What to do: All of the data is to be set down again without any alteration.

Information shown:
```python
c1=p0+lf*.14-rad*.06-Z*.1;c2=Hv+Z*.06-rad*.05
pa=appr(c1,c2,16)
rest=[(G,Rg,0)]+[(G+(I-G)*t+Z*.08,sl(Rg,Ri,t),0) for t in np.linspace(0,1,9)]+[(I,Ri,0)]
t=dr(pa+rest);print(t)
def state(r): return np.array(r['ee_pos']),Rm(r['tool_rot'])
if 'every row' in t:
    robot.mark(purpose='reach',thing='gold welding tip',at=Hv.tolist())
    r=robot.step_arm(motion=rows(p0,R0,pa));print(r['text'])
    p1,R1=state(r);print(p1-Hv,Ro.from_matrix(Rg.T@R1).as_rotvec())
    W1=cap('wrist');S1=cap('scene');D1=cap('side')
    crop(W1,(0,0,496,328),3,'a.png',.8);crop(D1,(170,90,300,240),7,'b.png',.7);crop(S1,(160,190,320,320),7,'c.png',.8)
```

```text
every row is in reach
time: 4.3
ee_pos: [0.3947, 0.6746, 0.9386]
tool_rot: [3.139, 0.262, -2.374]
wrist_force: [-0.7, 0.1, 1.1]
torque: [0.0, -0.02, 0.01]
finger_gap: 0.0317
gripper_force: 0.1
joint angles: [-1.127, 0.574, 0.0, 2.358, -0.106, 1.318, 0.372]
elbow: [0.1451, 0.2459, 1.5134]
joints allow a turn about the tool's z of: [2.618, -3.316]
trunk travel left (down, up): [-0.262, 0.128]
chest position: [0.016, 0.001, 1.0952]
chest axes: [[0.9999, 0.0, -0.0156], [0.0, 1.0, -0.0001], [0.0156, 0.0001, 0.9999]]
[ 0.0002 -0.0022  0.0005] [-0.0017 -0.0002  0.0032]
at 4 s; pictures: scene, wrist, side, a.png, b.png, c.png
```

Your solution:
```python
c1=p0+lf*.14-rad*.06-Z*.1;c2=Hv+Z*.06-rad*.05
pa=appr(c1,c2,16)
rest=[(G,Rg,0)]+[(G+(I-G)*t+Z*.08,sl(Rg,Ri,t),0) for t in np.linspace(0,1,9)]+[(I,Ri,0)]
t=dr(pa+rest);print(t)
def state(r): return np.array(r['ee_pos']),Rm(r['tool_rot'])
if 'every row' in t:
    robot.mark(purpose='reach',thing='gold welding tip',at=Hv.tolist())
    r=robot.step_arm(motion=rows(p0,R0,pa));print(r['text'])
    p1,R1=state(r);print(p1-Hv,Ro.from_matrix(Rg.T@R1).as_rotvec())
    W1=cap('wrist');S1=cap('scene');D1=cap('side')
    crop(W1,(0,0,496,328),3,'a.png',.8);crop(D1,(170,90,300,240),7,'b.png',.7);crop(S1,(160,190,320,320),7,'c.png',.8)
```

```text
every row is in reach
time: 4.3
ee_pos: [0.3947, 0.6746, 0.9386]
tool_rot: [3.139, 0.262, -2.374]
wrist_force: [-0.7, 0.1, 1.1]
torque: [0.0, -0.02, 0.01]
finger_gap: 0.0317
gripper_force: 0.1
joint angles: [-1.127, 0.574, 0.0, 2.358, -0.106, 1.318, 0.372]
elbow: [0.1451, 0.2459, 1.5134]
joints allow a turn about the tool's z of: [2.618, -3.316]
trunk travel left (down, up): [-0.262, 0.128]
chest position: [0.016, 0.001, 1.0952]
chest axes: [[0.9999, 0.0, -0.0156], [0.0, 1.0, -0.0001], [0.0156, 0.0001, 0.9999]]
[ 0.0002 -0.0022  0.0005] [-0.0017 -0.0002  0.0032]
at 4 s; pictures: scene, wrist, side, a.png, b.png, c.png
```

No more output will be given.